Several countries suffered invasions despite their efforts to be neutral. These included Nazi Germany's invasion of Denmark and Norway on 9 April 1940—then Belgium, the Netherlands, and Luxembourg on 10 May 1940. On the same day, 10 May 1940, the British, having already invaded the Faroe Islands in April, invaded Iceland and established an occupying force (subsequently replaced by the then-neutral United States). The Soviet Union invaded Lithuania on 15 June 1940 and Latvia and Estonia on 17 June. In the Balkans, the Italo-Greek War began on 28 October 1940 and Yugoslavia was invaded in April 1941. Iran was also attacked and occupied by Britain and the Soviet Union in August 1941 and later declared war on Nazi Germany.

See also the histories of Afghanistan, Andorra, Guatemala, Liechtenstein, Saudi Arabia and Yemen during this period.

==Neutral powers==

===Europe===
====Ireland====

- Ireland (Éire) — The policy of Irish neutrality during World War II was adopted by the Oireachtas (parliament) at the instigation of Éamon de Valera, the Taoiseach (prime minister) upon the outbreak of hostilities in Europe. It was maintained throughout the conflict, in spite of several German air raids and attacks on Ireland's shipping fleet by the Axis. De Valera refrained from joining either side, although he generally favored and aided the Allied powers by allowing access to their naval repair yards, as well as passing intelligence to the British and allowing Allied aircrews who crashed in Ireland to be moved to Northern Ireland, which was (and still is) part of the United Kingdom (German airmen were interned for the duration of the war). It is also notable that some members of the Irish Republican Army (IRA), an Irish republican paramilitary group which was opposed to the Irish state, attempted to collaborate with Nazi Germany against Britain, but their efforts were ultimately unsuccessful.

====Portugal====

- Portugal — Portugal was officially neutral during World War II. However, it maintained a close relationship with the UK, due to the alliance it had for the last 600 years, which is the longest-lasting military alliance in history. The Estado Novo sought neutrality in order to keep Spain neutral and prevent it from joining the Axis. Portugal allowed the United States to use a secret military base at Santa Maria Airport in the Azores through a military agreement signed on 28 November 1944. This violated its neutrality and rendered Portugal as a non-belligerent on the Allied side.

Colonies of Portugal:
- Angola
- Cape Verde
- Portuguese Guinea
- Portuguese India
- Macau
- Mozambique
- São Tomé and Príncipe
- Portuguese Timor (Occupied by Japan from 1942 to 1945)

==== Spain ====

Meeting at Hendaye between Franco and Hitler in October 1940

- Spain — Spain initially held to formal neutrality, but when Italy entered the war in June 1940, Francisco Franco changed Spain's status to that of "non-belligerent" and proceeded to occupy Tangiers. From June 1940 until February 1941, the Francoist regime was greatly tempted by interventionism; a prominent Germanophile, Foreign Minister Ramón Serrano Suñer was highly influential in the government. However, meetings with German officials, including the Hendaye meeting between Franco and Hitler on 23 October 1940, did not bring formal entry of Spain into the war.

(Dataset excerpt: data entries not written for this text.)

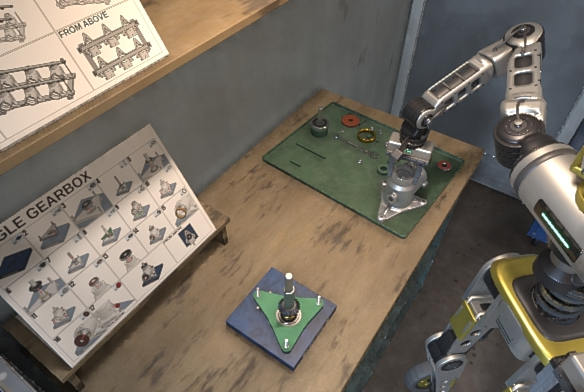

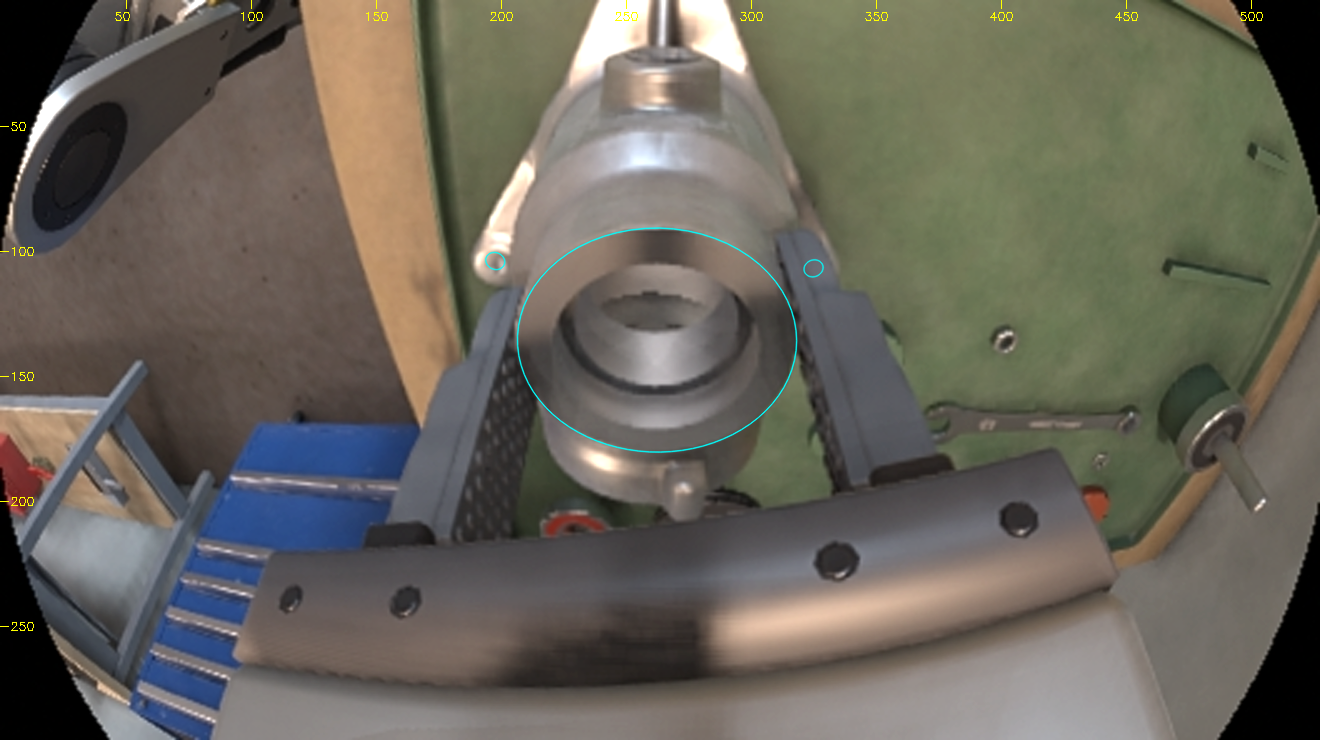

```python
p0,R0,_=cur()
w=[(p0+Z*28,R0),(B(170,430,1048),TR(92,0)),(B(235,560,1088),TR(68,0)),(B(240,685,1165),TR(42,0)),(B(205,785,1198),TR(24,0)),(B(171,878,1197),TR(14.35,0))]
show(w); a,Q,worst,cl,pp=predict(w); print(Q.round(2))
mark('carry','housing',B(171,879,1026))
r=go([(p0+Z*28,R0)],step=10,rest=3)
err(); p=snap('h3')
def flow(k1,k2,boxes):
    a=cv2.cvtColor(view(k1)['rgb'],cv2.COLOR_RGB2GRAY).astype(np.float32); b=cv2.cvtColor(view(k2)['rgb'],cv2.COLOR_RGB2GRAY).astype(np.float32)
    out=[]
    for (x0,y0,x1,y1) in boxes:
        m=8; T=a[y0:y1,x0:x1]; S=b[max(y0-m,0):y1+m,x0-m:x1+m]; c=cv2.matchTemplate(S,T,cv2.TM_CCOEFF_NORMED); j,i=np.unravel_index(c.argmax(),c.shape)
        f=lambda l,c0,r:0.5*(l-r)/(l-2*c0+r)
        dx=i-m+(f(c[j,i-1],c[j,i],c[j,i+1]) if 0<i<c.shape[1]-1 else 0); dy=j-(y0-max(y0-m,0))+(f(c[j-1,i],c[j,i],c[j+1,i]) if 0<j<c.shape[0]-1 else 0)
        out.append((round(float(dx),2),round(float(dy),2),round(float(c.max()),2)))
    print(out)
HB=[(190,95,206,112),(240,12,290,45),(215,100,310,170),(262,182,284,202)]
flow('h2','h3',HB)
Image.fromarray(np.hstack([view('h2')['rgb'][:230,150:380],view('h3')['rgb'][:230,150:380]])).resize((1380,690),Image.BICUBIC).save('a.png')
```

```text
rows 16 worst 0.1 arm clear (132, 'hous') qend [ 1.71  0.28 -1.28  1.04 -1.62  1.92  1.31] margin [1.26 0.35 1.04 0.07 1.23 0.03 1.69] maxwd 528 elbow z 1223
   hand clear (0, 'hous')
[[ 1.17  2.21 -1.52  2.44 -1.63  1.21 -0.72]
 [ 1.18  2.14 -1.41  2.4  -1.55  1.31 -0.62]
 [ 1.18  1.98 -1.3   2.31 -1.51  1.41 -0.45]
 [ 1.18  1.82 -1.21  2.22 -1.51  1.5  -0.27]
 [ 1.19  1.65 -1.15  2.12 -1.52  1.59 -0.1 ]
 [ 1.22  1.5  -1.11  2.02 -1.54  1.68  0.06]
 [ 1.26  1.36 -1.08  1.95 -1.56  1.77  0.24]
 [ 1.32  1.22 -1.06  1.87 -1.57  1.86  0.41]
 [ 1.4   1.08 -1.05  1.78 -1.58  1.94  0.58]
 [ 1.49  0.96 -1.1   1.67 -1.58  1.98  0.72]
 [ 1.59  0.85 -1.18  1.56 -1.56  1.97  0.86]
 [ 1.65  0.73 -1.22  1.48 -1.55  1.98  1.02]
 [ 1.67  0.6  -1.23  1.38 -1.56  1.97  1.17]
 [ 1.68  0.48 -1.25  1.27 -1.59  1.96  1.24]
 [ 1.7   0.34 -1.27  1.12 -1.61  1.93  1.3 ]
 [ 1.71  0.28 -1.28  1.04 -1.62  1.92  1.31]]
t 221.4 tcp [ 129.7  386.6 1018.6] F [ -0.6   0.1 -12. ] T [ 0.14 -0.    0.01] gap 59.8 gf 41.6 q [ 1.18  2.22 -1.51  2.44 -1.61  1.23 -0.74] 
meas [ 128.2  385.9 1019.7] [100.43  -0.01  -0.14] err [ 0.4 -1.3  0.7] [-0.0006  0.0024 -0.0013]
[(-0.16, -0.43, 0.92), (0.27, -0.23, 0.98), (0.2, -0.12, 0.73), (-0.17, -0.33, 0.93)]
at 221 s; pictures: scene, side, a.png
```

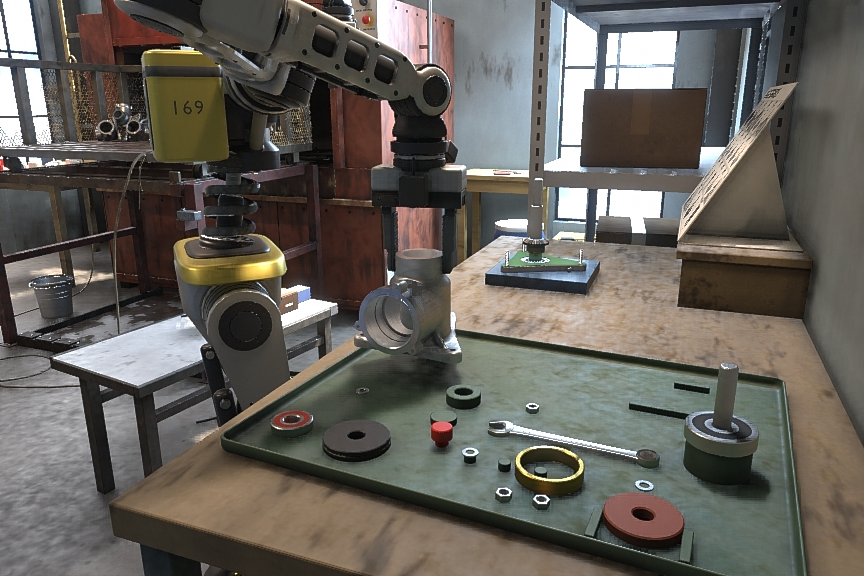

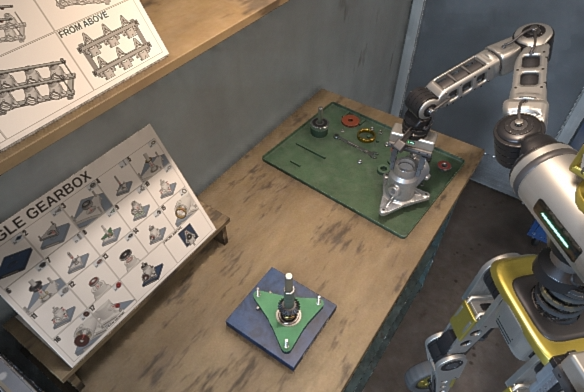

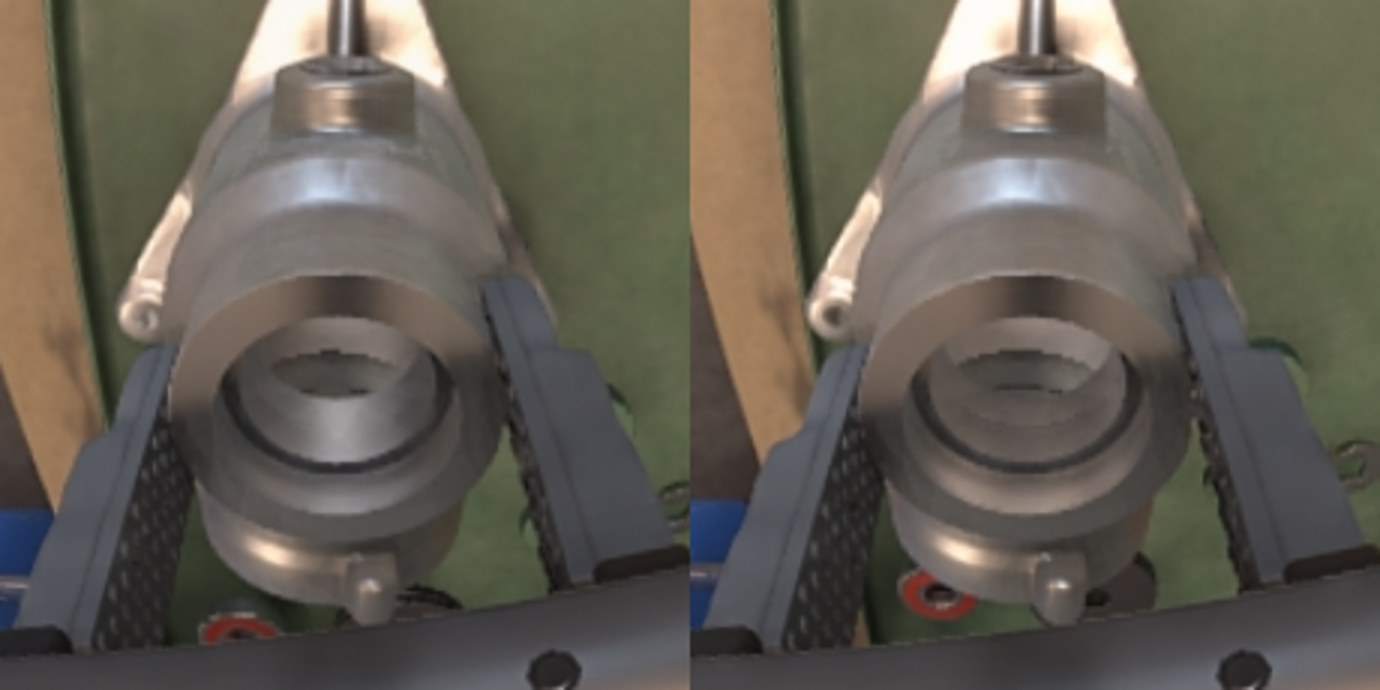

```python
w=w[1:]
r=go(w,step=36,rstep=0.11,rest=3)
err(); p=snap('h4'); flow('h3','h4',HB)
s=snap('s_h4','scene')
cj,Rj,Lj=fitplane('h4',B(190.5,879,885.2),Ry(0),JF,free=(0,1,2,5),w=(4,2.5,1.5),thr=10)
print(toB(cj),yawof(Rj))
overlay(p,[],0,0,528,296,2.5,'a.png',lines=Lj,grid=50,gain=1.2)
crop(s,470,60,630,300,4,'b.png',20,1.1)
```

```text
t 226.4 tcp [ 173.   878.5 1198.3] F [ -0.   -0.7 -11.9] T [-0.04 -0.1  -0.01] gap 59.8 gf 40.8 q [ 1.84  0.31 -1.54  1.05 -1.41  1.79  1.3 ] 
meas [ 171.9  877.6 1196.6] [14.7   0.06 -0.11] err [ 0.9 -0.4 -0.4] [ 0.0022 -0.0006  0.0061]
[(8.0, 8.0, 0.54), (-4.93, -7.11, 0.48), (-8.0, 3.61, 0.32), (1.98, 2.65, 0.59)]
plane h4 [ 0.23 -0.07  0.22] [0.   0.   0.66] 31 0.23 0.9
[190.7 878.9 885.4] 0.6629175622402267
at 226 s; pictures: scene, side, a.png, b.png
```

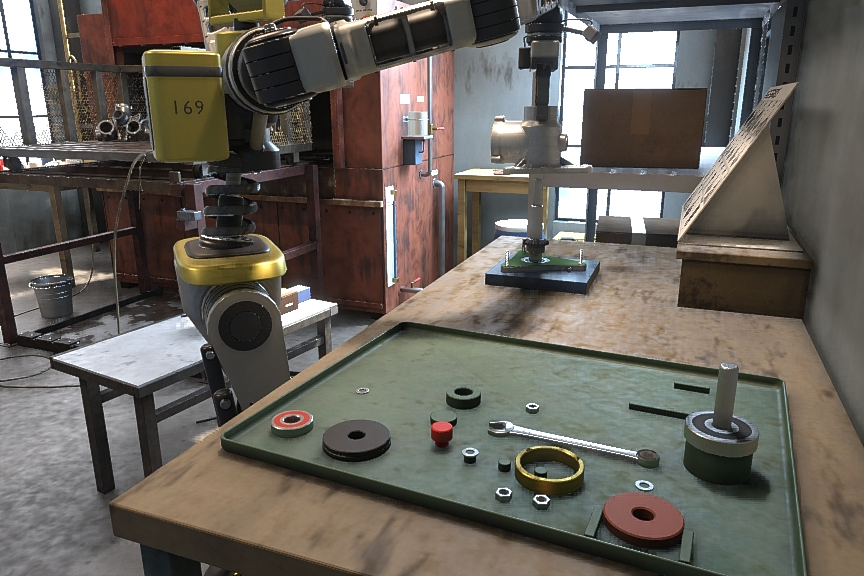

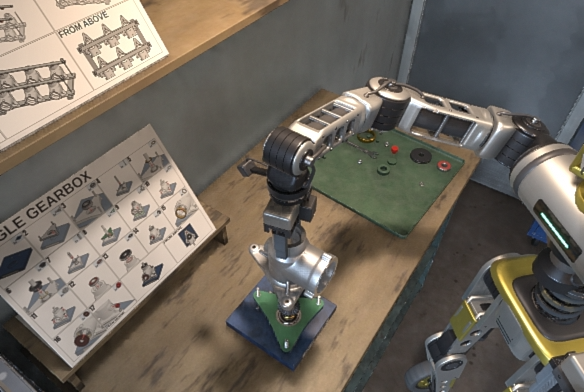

In mid-June 1940, Spain took advantage of the Battle of France to send 4,000 Moroccan soldiers into Tangier International Zone, which was occupied by Spain until 1945; an excuse given was that there was a fear that Italy might seize the city.

Operation Barbarossa shifted the main theater of war away from the Mediterranean, lessening Spain's interest in intervention. The less-relevant Serrano Suñer was still able to create the Blue Division, made up of Spanish volunteers to fight for the Axis. With the conflict decidedly turning in favor of the Allies, Franco returned the status of Spain to one of "vigilant neutrality" on 1 October 1943.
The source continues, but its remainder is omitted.